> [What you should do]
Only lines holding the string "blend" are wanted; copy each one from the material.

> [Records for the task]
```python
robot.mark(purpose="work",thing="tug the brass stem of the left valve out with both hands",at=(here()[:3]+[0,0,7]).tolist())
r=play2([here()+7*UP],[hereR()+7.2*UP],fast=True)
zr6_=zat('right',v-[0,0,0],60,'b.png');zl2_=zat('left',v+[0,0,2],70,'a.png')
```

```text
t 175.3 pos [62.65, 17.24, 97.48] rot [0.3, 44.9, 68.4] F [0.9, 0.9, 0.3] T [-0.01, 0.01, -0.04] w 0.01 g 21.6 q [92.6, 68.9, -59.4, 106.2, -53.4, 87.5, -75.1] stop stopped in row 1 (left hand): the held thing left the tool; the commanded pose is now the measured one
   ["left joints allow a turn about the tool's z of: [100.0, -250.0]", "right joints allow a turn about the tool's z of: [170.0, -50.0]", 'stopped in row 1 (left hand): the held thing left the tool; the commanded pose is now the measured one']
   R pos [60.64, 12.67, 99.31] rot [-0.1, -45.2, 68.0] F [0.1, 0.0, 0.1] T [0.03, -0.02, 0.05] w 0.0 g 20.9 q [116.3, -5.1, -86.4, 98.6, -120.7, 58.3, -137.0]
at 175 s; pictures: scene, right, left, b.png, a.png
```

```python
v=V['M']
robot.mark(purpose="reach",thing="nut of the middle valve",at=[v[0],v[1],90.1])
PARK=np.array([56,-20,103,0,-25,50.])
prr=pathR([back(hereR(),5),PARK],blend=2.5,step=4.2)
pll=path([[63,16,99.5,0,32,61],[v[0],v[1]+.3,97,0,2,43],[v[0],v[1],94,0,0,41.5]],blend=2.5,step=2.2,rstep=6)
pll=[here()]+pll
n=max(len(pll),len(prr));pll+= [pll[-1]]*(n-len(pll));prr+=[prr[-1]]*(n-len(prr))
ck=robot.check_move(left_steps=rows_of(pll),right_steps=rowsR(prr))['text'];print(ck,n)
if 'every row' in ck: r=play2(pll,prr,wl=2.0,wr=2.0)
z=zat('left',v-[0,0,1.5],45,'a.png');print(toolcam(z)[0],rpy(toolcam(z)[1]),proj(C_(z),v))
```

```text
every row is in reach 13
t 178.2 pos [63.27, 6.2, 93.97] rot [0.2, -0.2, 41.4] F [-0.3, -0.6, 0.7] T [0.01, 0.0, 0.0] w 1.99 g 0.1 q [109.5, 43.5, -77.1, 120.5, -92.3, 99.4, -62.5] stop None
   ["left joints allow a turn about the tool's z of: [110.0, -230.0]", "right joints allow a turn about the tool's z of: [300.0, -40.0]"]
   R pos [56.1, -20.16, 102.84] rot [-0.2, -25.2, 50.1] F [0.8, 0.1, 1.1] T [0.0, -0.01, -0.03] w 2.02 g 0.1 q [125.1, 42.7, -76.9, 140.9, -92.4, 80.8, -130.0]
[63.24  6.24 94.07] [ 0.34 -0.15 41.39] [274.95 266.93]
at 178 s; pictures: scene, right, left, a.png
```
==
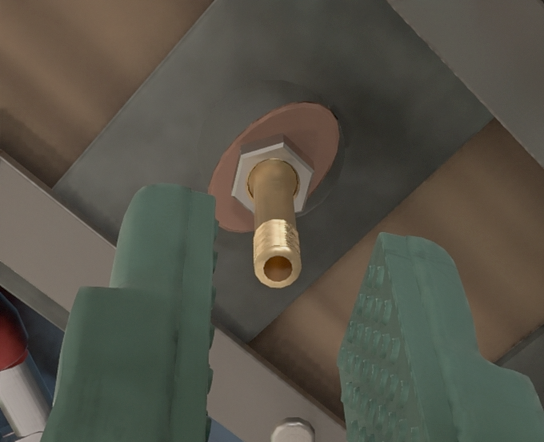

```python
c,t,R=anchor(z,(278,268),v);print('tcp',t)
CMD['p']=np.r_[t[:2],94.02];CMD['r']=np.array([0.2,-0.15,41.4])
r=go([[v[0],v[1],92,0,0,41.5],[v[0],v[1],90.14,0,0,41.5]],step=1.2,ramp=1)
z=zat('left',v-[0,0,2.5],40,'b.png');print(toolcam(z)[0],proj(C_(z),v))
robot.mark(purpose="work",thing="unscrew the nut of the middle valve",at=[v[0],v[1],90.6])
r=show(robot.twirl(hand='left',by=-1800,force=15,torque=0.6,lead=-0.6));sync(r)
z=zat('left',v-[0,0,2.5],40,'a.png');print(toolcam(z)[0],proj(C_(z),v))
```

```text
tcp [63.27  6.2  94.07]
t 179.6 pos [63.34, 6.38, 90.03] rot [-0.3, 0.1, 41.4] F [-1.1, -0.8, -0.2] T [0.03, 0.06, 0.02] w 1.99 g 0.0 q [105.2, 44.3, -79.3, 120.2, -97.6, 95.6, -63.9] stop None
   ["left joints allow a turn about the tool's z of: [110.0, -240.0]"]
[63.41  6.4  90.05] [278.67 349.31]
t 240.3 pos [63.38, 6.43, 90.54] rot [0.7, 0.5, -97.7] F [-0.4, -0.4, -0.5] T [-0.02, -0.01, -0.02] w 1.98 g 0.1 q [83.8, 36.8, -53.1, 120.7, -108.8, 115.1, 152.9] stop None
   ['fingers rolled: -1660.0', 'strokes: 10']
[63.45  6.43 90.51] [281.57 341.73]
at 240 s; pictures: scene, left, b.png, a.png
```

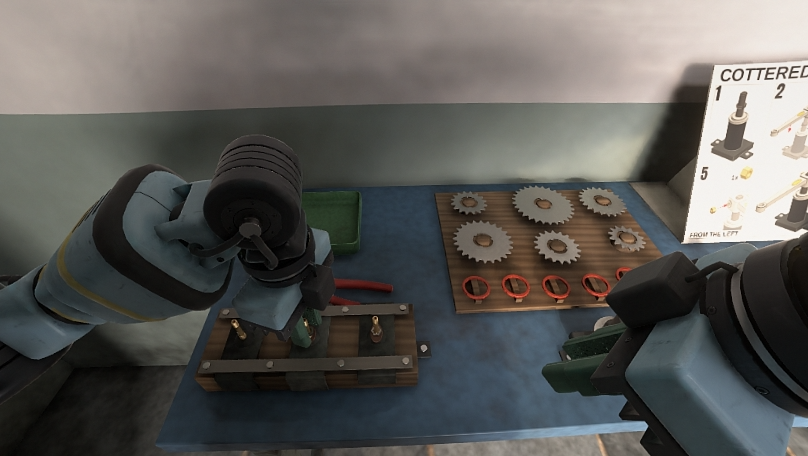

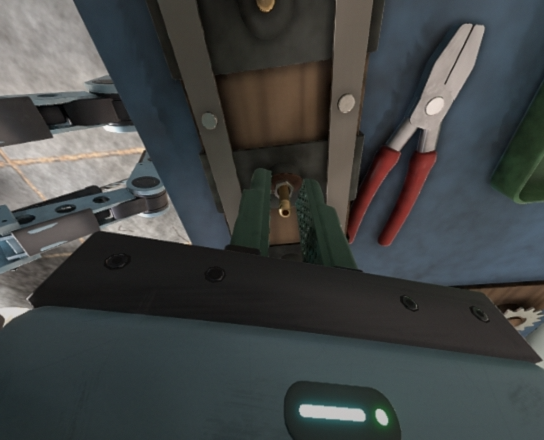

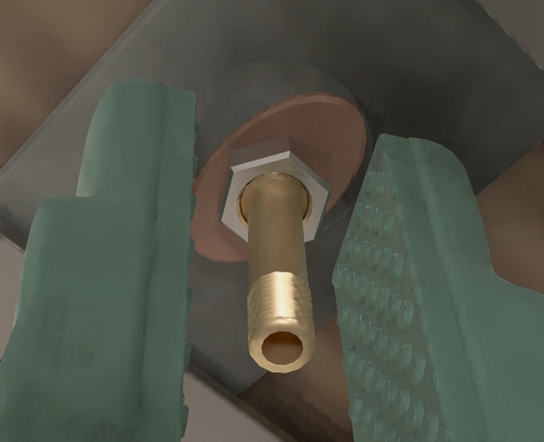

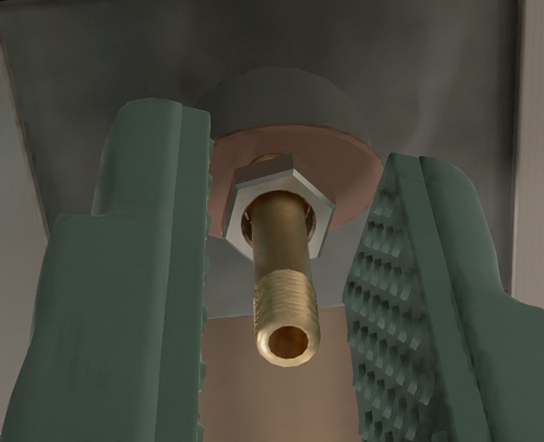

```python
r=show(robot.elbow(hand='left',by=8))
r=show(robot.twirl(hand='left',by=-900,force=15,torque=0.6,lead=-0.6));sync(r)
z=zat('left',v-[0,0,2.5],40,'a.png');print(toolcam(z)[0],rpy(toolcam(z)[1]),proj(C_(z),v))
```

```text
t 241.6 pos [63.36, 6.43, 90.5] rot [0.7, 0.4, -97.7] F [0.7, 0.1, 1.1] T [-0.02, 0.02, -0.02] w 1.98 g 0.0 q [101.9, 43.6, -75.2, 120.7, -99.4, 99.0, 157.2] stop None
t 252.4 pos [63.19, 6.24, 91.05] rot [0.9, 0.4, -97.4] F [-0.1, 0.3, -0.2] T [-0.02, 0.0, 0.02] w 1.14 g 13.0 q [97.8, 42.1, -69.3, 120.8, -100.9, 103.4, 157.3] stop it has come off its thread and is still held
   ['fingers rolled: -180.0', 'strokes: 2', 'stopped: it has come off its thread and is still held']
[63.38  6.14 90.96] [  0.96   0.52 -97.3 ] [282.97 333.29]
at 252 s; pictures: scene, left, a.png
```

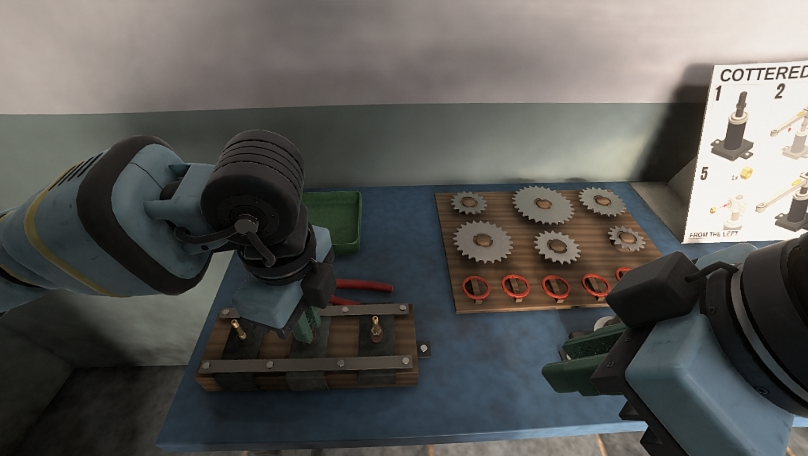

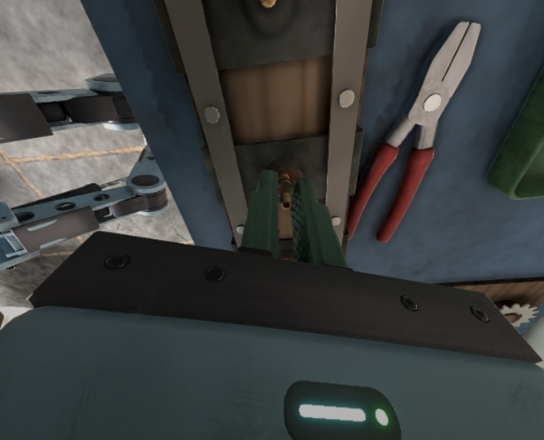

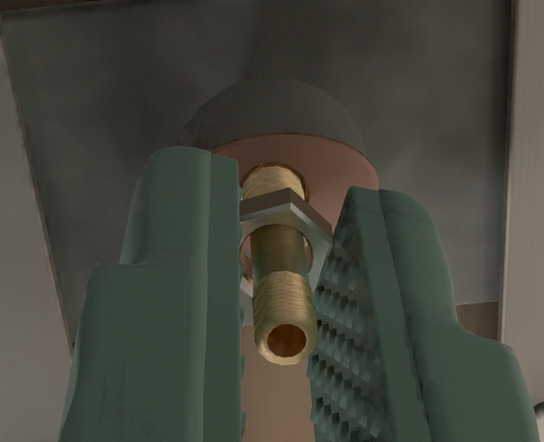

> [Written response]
prr=pathR([back(hereR(),5),PARK],blend=2.5,step=4.2)
pll=path([[63,16,99.5,0,32,61],[v[0],v[1]+.3,97,0,2,43],[v[0],v[1],94,0,0,41.5]],blend=2.5,step=2.2,rstep=6)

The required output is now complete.